Editorial: Affordability is key to access to contraception
In the 50 years since Griswold vs. Connecticut — in which the U.S. Supreme Court struck down a Connecticut law banning contraception for married couples — the right to birth control for all has become a cornerstone of women’s healthcare and reproductive freedom. But making it affordable to all women has not been easy. It wasn’t until 2000 that employers who offered prescription drug coverage were compelled to cover prescription birth control as well. More recently, despite protests from Republicans and religious groups, the contraceptive mandate in the Affordable Care Act was enacted, requiring all insurers to cover birth control with no co-pay.
Now there are new efforts to make it easier for some oral contraceptives to be to be sold over the counter, like aspirin, rather than by prescription only. Wouldn’t that guarantee the most accessibility? Theoretically, yes, but not if women are stuck buying it without benefit of insurance. Consider Senate Bill 1438, introduced by U.S. Sens. Kelly Ayotte (R-N.H.) and Cory Gardner (R-Colo.). That bill would incentivize drug companies to apply to the Food and Drug Administration for permission to make their prescription contraceptives available over the counter by giving the drugs priority review and waiving the fee to apply. The bill would also repeal the Affordable Care Act’s ban on using a flexible spending account for over the counter medications.
All that sounds great. There’s just one big problem. Only prescription drugs must be covered by insurers under the Affordable Care Act. There is no such requirement for over-the-counter medications. Many women — if not all — would find themselves paying out of pocket for contraception after not having to pay anything for it under the Affordable Care Act.

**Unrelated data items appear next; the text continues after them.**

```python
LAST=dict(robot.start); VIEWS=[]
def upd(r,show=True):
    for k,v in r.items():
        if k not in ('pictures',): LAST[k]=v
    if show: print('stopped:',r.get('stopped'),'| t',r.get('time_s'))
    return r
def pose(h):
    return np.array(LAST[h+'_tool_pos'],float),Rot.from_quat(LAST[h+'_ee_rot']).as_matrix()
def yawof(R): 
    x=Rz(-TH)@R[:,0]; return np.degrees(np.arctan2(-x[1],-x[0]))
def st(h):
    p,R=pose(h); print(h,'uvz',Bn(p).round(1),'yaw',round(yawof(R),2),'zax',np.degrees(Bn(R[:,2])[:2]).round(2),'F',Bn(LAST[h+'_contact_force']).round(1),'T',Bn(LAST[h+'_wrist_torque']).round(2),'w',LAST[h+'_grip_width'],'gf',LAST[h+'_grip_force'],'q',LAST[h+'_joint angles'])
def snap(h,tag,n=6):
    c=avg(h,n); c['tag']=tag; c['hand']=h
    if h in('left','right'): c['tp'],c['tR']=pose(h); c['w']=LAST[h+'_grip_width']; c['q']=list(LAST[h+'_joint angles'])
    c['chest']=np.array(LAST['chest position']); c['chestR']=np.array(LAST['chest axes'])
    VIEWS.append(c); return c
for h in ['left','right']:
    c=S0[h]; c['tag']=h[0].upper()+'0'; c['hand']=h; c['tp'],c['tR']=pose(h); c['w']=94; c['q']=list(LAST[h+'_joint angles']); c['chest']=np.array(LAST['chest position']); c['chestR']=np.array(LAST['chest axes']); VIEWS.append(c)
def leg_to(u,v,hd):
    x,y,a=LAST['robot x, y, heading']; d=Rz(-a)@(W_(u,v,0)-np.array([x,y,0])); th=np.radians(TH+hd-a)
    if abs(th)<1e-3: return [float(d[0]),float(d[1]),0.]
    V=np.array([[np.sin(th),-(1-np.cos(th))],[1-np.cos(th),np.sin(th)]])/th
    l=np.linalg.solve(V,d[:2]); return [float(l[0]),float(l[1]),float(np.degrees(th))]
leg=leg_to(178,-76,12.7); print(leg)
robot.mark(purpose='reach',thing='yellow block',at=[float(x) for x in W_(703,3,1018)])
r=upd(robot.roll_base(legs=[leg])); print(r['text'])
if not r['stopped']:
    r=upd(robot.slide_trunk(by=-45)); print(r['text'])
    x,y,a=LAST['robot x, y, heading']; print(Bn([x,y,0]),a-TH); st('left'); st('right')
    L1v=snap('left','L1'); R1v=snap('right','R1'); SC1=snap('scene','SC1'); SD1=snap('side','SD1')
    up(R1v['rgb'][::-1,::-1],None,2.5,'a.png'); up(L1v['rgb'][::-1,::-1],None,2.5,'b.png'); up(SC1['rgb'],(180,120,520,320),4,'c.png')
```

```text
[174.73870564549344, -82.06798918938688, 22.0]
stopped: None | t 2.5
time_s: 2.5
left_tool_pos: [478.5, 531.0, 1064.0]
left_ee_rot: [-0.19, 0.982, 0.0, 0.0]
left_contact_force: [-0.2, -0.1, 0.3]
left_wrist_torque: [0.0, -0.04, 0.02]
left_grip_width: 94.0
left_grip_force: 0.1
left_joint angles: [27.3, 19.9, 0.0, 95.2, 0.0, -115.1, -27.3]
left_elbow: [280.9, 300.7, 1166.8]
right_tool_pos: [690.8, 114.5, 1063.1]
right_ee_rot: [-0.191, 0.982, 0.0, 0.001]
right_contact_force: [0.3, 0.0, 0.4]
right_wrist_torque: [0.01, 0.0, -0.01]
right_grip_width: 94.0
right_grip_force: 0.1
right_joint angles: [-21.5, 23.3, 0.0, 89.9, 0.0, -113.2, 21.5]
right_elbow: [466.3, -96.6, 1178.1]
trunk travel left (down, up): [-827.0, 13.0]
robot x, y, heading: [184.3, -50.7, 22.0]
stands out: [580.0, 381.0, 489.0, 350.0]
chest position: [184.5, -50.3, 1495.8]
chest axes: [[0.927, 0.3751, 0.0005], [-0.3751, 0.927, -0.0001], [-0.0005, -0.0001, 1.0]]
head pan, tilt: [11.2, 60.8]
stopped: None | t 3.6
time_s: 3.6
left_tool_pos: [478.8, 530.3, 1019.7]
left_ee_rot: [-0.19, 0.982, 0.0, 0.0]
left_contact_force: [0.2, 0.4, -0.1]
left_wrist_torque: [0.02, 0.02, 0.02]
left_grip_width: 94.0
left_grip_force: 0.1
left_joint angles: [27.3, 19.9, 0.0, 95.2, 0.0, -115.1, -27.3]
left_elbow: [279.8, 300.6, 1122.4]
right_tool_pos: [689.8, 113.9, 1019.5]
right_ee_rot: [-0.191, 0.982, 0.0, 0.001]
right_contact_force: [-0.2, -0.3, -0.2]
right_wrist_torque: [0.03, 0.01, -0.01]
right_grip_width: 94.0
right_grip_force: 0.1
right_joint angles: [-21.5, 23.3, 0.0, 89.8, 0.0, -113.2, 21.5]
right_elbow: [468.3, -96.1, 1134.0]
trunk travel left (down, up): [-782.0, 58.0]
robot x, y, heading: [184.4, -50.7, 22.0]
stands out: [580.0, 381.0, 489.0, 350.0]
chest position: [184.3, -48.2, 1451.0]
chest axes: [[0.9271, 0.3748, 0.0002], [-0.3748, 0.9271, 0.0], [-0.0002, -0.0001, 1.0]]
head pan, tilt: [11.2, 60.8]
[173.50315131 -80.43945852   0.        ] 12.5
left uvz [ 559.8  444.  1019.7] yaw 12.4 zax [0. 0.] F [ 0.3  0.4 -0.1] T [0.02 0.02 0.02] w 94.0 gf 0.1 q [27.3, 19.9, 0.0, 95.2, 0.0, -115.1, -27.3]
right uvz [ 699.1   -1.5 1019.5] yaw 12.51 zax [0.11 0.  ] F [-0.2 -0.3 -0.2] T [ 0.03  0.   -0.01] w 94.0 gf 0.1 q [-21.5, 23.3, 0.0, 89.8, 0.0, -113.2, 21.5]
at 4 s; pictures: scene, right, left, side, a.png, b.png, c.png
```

Opponents of the bill, including the Planned Parenthood Action Fund and the American Congress of Obstetricians and Gynecologists, have pointed out that birth control isn’t really accessible unless it’s affordable. And without insurance, oral contraceptives can cost as much as $600 a year. Furthermore, the bill would bar anyone younger than 18 from purchasing the pills over the counter (although they could still get them with a doctor’s prescription).
The better alternative is Senate Bill 1532, just introduced by Sen. Patty Murray (D-Wash.). It calls for the continuation of complete insurance coverage of any oral contraceptive after it goes from prescription to over the counter. It would not set an age requirement for purchase.
The American College of Obstetricians and Gynecologists said in 2012 that oral contraceptives are safe enough to be available over the counter. Not only are they likely to decrease unintended pregnancy rates, but they carry lower medical risks than pregnancy and have fewer side effects than many medicines already available over the counter at grocery stores. The group does not believe the drugs should be kept from users younger than 18.
The Senate would be smart to pass the Murray bill. If the FDA approves making oral contraceptives available over the counter, Congress should continue to require insurers to cover its cost.